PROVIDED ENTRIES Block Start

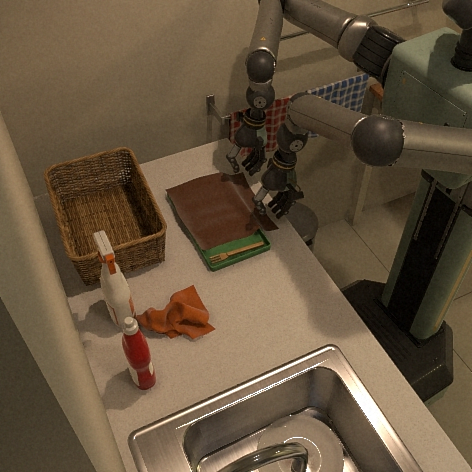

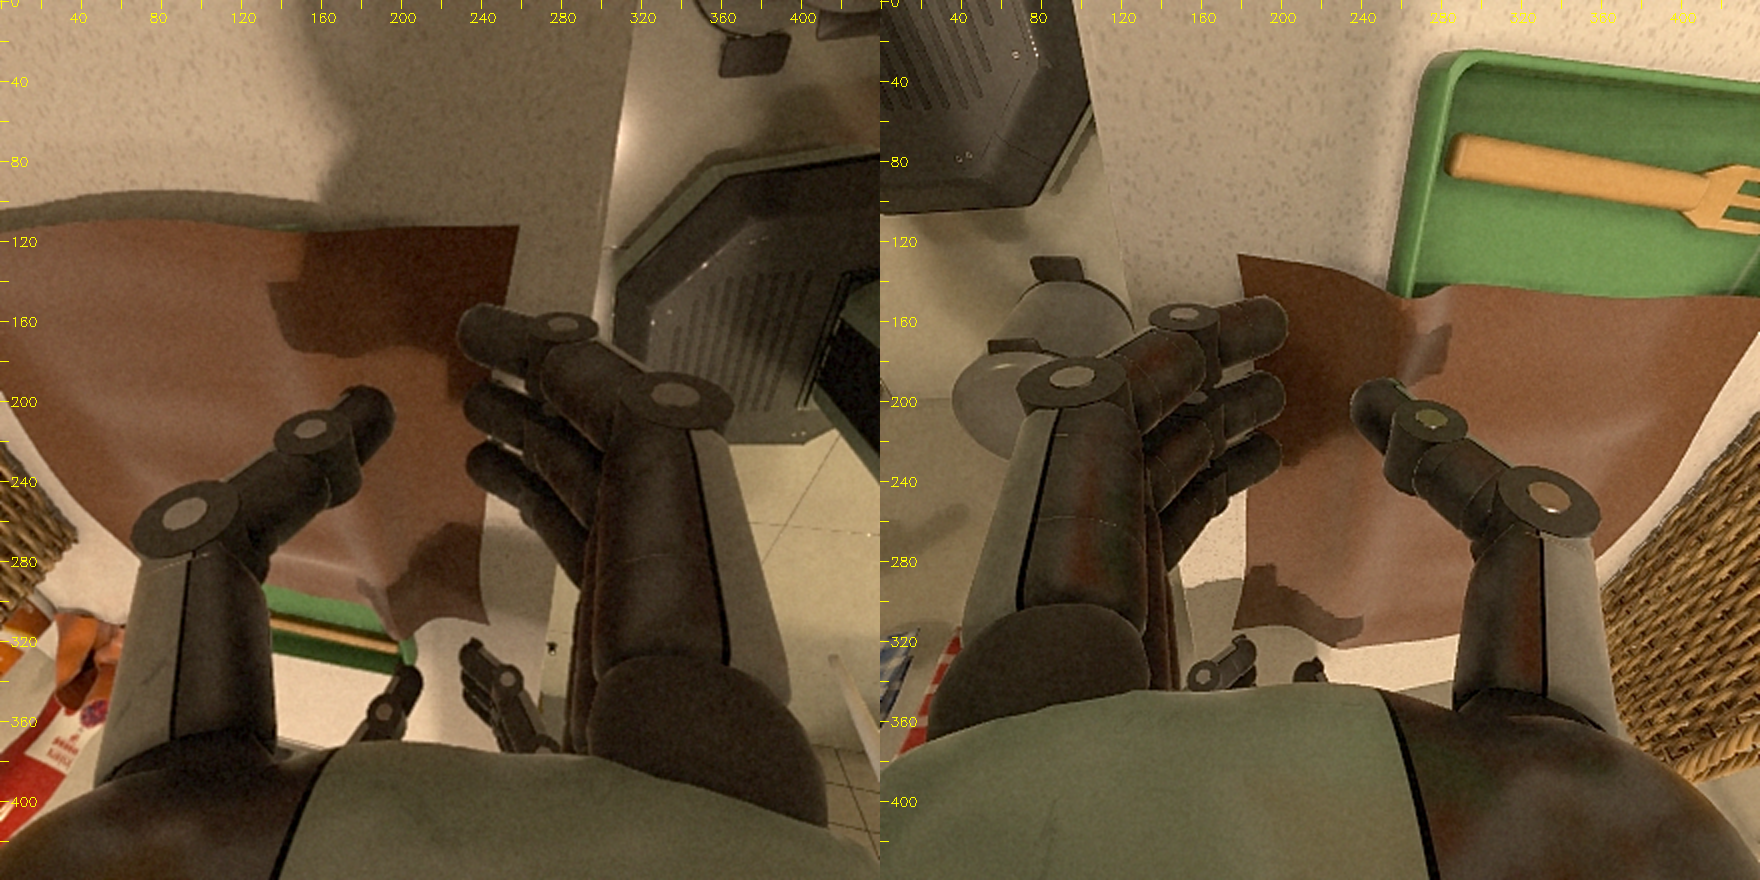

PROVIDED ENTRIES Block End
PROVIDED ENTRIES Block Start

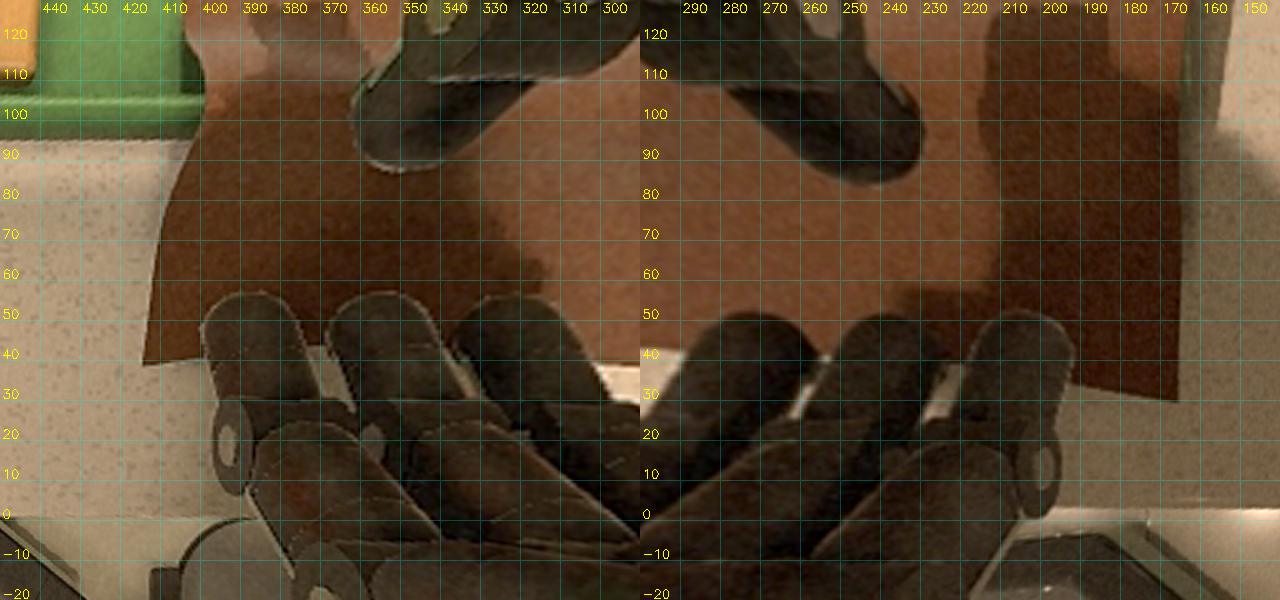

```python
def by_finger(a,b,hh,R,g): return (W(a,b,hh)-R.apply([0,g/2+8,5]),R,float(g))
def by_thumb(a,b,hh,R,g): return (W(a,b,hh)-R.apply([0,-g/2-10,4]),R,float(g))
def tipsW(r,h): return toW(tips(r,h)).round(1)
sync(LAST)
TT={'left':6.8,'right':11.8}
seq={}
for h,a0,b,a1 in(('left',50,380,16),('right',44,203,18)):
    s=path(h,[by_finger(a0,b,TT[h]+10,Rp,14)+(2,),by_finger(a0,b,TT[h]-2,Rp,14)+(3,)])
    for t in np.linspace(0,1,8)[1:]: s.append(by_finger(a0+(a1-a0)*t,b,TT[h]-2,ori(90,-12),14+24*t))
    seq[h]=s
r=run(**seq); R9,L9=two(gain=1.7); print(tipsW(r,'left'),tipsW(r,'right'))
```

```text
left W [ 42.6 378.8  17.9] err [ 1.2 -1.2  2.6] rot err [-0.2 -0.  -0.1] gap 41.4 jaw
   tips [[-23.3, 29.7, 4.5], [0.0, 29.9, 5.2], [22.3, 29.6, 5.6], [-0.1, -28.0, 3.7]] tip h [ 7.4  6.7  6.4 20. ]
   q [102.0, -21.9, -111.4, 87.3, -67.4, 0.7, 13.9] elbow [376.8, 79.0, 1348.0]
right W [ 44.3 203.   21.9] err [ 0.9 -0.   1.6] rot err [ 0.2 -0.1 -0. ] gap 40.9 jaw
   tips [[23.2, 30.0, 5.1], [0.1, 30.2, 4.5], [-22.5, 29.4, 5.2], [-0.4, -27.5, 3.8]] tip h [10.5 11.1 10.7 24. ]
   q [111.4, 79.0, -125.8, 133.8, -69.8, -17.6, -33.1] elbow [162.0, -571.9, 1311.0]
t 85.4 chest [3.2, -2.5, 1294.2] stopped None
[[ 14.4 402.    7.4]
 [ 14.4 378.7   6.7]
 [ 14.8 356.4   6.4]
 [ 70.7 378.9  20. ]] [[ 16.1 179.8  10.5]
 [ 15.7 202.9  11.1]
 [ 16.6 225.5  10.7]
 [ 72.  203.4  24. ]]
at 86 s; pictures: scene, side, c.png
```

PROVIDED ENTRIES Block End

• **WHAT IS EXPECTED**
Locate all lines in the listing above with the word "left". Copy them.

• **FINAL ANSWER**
TT={'left':6.8,'right':11.8}
for h,a0,b,a1 in(('left',50,380,16),('right',44,203,18)):
r=run(**seq); R9,L9=two(gain=1.7); print(tipsW(r,'left'),tipsW(r,'right'))
left W [ 42.6 378.8  17.9] err [ 1.2 -1.2  2.6] rot err [-0.2 -0.  -0.1] gap 41.4 jaw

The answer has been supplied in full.